Le juif, accablé par cette sentence, consent à tout ce que l'on exige de lui, et Bassanio, plein de reconnaissance pour le jeune avocat qui a sauvé son ami, lui donne la bague de Portia, seul gage d'amitié qu'il consente à recevoir. Au cinquième acte, tous ces personnages sont réunis à Belmont, dans la maison de Portia, qui tourmente Bassanio au sujet de cette bague qu'il ne devait quitter qu'avec la vie, et que cependant il a donnée à un inconnu; mais elle met fin bientôt à la confusion de son amant en lui apprenant que c'est elle qui a pris le costume de docteur. Elle annonce, en outre, à Antonio que trois de ses vaisseaux sont rentrés dans le port, qu'il est redevenu riche, et tout le monde se réjouit de cette succession d'événements heureux et imprévus.

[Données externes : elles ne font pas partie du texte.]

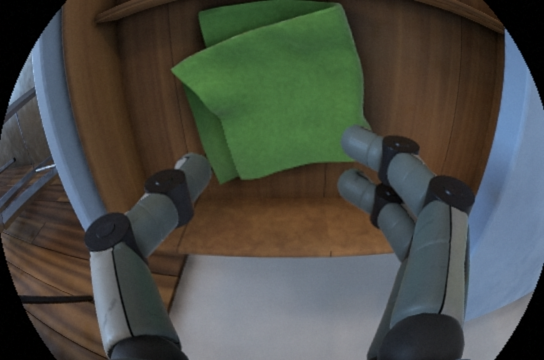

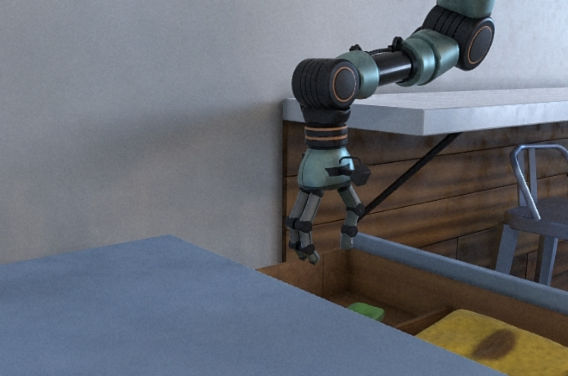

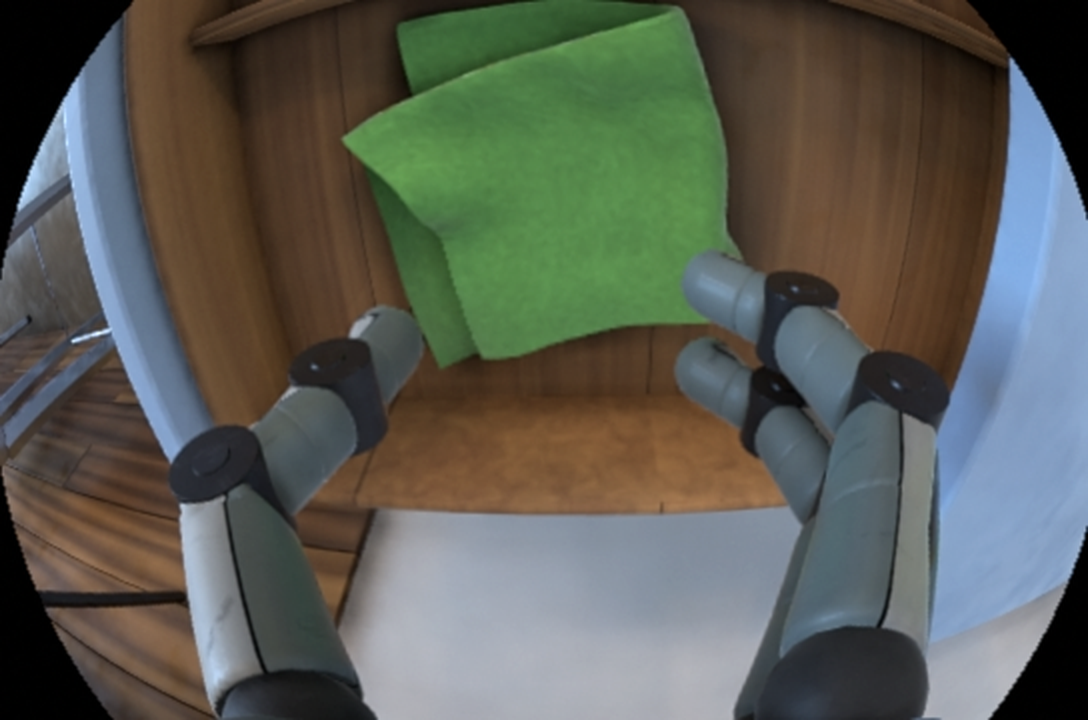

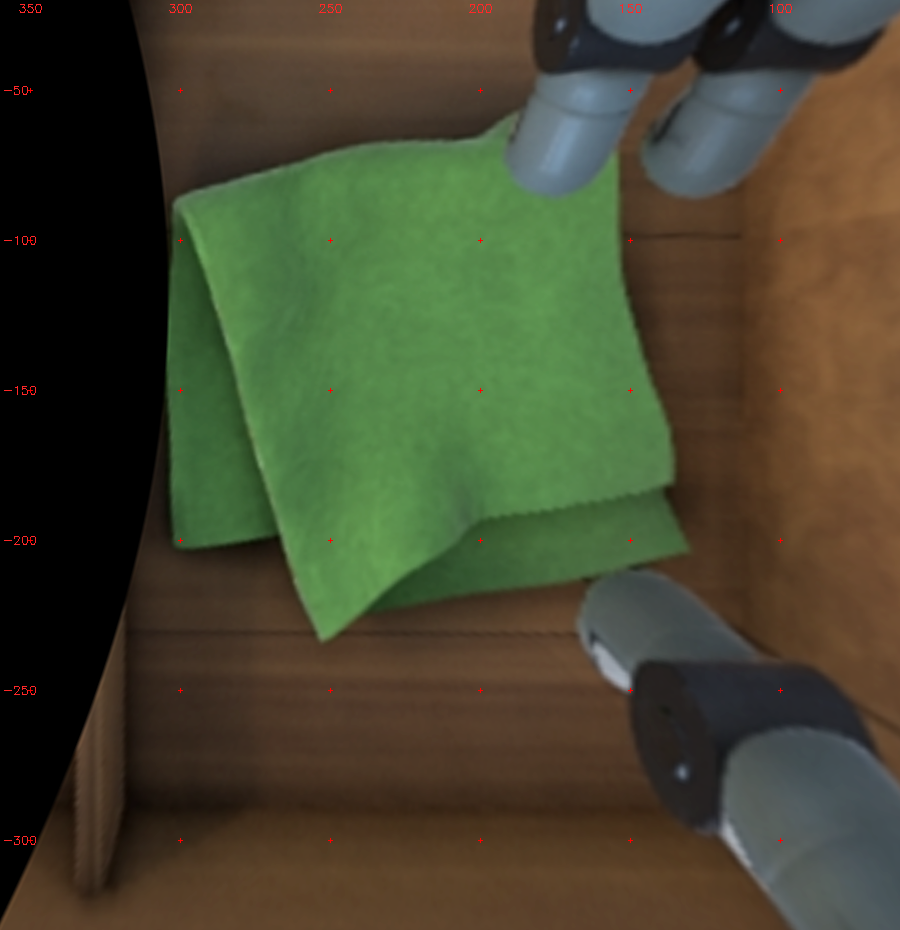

Les péripéties romanesques de la pièce, les amours de Bassanio et de Portia, le déguisement de celle-ci en docteur, ont ce charme que Shakespeare savait répandre sur toutes ses créations amoureuses; la figure de Portia est exquise. Mais où le grand poète s'est surtout surpassé, c'est dans l'effrayant caractère de Shylock. Jamais la bassesse unie à lut perfidie n'a été rendue avec plus de force; jamais la haine ne s'est montrée plus hideuse. que dans ce personnage, si humble tant que l'échéance n'est pas arrivée, et qui se redresse, si arrogant et si cruel quand il croit enfin tenir dans sa main celui qui l'a outragé. C'est un des caractères qu'il a le plus profondément creusés.

Le Marchand de Venise a été élégamment traduit en vers par Alfred de Vigny; la meilleure traduction en prose est celle de François-Victor Hugo. (PL).